Jim Groom, a political science instructor at Medicine Hat College, says the fiscal update offered hints budget cuts could be coming this fall when a budget is tabled.

“They’ve given the marching orders to the MacKinnon committee that they can’t raise taxes, and we can’t raise the deficit, so I would have to think that cutting is the next step, and the public sector is the next step that would be cut,” he said, referring to the Blue Ribbon Panel led by Janice MacKinnon examining the province’s finances.

Groom says the cuts, if they happened, would be felt everywhere, including Medicine Hat.

“There would be a direct impact on the public sector that’s in Medicine Hat, I think,” he said, noting more specifics would be known when the budget is tabled.

Health and Education are normally the two largest sections of the provincial budget, and Groom speculates those areas would most likely receive cuts.

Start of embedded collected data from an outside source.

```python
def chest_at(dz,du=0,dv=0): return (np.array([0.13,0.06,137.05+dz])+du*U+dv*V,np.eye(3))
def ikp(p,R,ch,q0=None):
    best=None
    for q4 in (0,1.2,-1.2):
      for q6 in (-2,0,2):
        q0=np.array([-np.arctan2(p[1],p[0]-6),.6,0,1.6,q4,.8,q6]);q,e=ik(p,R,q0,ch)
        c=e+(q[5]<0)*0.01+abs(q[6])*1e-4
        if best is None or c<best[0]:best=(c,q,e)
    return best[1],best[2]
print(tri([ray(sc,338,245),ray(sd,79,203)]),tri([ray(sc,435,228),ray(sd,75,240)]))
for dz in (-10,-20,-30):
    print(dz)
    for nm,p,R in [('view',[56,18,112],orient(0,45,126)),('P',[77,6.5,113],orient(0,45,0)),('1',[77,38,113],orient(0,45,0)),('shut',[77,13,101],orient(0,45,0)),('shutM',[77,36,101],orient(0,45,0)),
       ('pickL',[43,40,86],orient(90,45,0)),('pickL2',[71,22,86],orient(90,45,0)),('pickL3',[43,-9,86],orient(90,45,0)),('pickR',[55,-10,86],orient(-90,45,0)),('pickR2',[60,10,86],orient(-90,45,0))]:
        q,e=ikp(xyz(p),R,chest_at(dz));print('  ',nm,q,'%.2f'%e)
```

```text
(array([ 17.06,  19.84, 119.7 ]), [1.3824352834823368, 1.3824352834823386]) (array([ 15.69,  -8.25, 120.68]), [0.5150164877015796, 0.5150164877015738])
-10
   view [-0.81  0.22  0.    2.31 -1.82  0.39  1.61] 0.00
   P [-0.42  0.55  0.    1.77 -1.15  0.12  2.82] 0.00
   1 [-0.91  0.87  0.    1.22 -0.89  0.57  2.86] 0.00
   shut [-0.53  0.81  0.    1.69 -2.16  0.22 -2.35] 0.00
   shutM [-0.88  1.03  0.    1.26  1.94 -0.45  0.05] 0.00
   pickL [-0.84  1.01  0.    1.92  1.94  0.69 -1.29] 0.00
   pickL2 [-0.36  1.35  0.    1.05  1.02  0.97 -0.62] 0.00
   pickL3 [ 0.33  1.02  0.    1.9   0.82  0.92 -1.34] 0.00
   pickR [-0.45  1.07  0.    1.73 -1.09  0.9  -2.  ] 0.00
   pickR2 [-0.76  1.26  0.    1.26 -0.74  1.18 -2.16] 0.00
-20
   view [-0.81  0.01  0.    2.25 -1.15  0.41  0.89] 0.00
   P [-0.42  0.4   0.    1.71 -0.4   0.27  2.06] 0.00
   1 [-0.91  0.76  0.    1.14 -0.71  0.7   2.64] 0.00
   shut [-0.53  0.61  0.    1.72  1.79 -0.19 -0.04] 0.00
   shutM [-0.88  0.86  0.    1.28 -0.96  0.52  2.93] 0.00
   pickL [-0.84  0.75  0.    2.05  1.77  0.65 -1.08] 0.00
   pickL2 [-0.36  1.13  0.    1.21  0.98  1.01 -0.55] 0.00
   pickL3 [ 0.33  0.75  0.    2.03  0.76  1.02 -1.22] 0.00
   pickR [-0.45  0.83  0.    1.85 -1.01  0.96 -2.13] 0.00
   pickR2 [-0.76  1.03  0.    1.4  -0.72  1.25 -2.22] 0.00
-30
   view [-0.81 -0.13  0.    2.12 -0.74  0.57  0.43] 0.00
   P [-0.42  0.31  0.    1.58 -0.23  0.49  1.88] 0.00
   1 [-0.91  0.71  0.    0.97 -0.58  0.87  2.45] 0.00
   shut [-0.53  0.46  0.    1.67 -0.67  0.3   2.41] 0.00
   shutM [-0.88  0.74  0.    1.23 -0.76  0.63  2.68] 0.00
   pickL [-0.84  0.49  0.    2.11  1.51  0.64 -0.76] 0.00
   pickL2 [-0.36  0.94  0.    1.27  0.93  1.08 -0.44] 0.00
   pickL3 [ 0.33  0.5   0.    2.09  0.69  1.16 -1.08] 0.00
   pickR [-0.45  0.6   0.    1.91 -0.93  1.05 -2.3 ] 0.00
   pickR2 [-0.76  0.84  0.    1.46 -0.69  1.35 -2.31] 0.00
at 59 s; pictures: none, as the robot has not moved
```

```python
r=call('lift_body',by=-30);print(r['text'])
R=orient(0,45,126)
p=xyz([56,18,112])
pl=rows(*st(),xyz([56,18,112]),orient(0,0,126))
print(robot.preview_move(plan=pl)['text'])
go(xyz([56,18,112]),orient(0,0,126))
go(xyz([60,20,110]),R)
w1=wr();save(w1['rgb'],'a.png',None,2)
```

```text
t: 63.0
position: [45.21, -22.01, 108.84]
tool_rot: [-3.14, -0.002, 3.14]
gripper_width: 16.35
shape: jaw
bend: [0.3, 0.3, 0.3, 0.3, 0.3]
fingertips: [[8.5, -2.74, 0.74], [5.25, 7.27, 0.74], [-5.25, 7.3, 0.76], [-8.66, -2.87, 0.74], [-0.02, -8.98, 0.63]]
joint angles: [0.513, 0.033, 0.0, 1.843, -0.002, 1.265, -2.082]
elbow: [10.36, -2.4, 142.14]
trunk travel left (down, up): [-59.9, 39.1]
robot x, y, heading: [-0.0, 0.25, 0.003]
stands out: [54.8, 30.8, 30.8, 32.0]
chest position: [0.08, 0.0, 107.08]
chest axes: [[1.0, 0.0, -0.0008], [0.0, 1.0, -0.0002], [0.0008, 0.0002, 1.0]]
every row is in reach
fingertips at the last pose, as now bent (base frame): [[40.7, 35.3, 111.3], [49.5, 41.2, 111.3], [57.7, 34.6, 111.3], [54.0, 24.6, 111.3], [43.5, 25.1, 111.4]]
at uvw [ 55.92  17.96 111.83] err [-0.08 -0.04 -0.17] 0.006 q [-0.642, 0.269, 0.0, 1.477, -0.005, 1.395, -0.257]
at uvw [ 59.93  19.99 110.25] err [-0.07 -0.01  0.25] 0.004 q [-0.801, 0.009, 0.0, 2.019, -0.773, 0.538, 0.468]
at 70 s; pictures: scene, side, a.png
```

“Everybody will be tightening the belt, and they’ll be using the Ralph Klein approach that they did in the 90S, where maybe just across the board, they’ll just do a general cut, and let the organizations decide how they’re going to work within that budget,” he said. “Or they may come out and be a little bit more specific, and say, we want to cut this program, and that program because it’s not affordable at this time.”

Groom says Albertans should not expect the province to table its budget until after the federal election in October.